The mechanisms of TIGAR in modulating autophagy and apoptosis in vivo may be complicated in various context. The functions of TIGAR in vivo may be different from in vitro. To further demonstrate the functions of TIGAR in promoting cancer progress in vivo, we inhibited the expression of TIGAR using lentivirus. Consistent with the in vitro results, inhibition of TIGAR enhanced the anticancer effects of aescin in vivo, suggesting that TIGAR may be a therapeutic target in treatment of CRC [14]. In addition, we also found the decrease of body weight when aescin was administrated in the first week, suggesting some toxic effects with treatment of aescin in vivo.

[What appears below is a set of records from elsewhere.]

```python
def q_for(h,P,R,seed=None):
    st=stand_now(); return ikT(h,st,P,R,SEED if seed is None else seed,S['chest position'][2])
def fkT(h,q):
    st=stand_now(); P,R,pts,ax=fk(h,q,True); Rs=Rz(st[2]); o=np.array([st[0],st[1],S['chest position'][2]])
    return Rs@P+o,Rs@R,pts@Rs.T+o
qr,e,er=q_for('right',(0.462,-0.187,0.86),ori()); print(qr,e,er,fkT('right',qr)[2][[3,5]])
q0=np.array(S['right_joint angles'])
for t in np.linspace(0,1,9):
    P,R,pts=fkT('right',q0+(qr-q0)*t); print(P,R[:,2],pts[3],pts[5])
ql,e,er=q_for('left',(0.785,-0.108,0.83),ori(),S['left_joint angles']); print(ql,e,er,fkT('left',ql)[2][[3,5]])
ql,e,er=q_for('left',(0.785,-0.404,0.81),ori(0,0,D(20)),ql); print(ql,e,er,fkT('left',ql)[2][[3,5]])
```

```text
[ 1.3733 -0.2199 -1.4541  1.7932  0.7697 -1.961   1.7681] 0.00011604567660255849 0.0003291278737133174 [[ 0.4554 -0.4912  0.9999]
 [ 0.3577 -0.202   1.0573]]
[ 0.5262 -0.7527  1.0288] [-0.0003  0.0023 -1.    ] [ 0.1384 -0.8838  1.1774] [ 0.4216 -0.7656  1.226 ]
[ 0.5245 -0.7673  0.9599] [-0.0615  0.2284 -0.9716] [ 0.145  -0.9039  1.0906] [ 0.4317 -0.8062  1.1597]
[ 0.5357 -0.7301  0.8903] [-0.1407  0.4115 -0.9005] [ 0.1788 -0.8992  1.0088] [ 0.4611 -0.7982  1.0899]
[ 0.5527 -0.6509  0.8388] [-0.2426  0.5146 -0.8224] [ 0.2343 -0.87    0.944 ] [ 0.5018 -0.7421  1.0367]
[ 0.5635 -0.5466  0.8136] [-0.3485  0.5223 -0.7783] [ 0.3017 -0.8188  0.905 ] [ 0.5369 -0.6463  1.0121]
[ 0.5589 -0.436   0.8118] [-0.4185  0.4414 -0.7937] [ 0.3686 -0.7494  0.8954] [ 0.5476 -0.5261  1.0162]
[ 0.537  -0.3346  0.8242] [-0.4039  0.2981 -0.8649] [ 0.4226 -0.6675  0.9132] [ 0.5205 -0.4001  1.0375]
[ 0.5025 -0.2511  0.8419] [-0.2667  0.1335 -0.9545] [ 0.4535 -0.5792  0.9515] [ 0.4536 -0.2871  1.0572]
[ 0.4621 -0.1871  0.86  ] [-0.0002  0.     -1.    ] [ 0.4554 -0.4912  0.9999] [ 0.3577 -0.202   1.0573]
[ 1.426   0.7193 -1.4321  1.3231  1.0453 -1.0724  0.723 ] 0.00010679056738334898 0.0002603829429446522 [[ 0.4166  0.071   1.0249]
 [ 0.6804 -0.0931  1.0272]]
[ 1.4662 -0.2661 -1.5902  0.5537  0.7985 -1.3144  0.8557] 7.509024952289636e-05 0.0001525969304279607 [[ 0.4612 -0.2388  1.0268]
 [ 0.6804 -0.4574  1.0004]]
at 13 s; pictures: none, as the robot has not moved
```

Moreover, aescin exhibited the toxic effects in normal colon NCM460 cells (Fig. 1c), which may limit the clinical application in treatment of CRC. However, in combination with TIGAR knockdown, or autophagy suppression may provide strategies to reduce the dose of aescin and the side effects, while increases the anticancer efficacy.

In conclusion, TIGAR was upregulated in response to aescin and played key roles in aescin-induced apoptosis via regulating DNA damage and repair, ROS, and autophagy. Hence, targeting the regulation of TIGAR expression or autophagy could represent a promising therapeutic strategy for enhancement of the anticancer effects of aescin in CRC therapeutic interventions.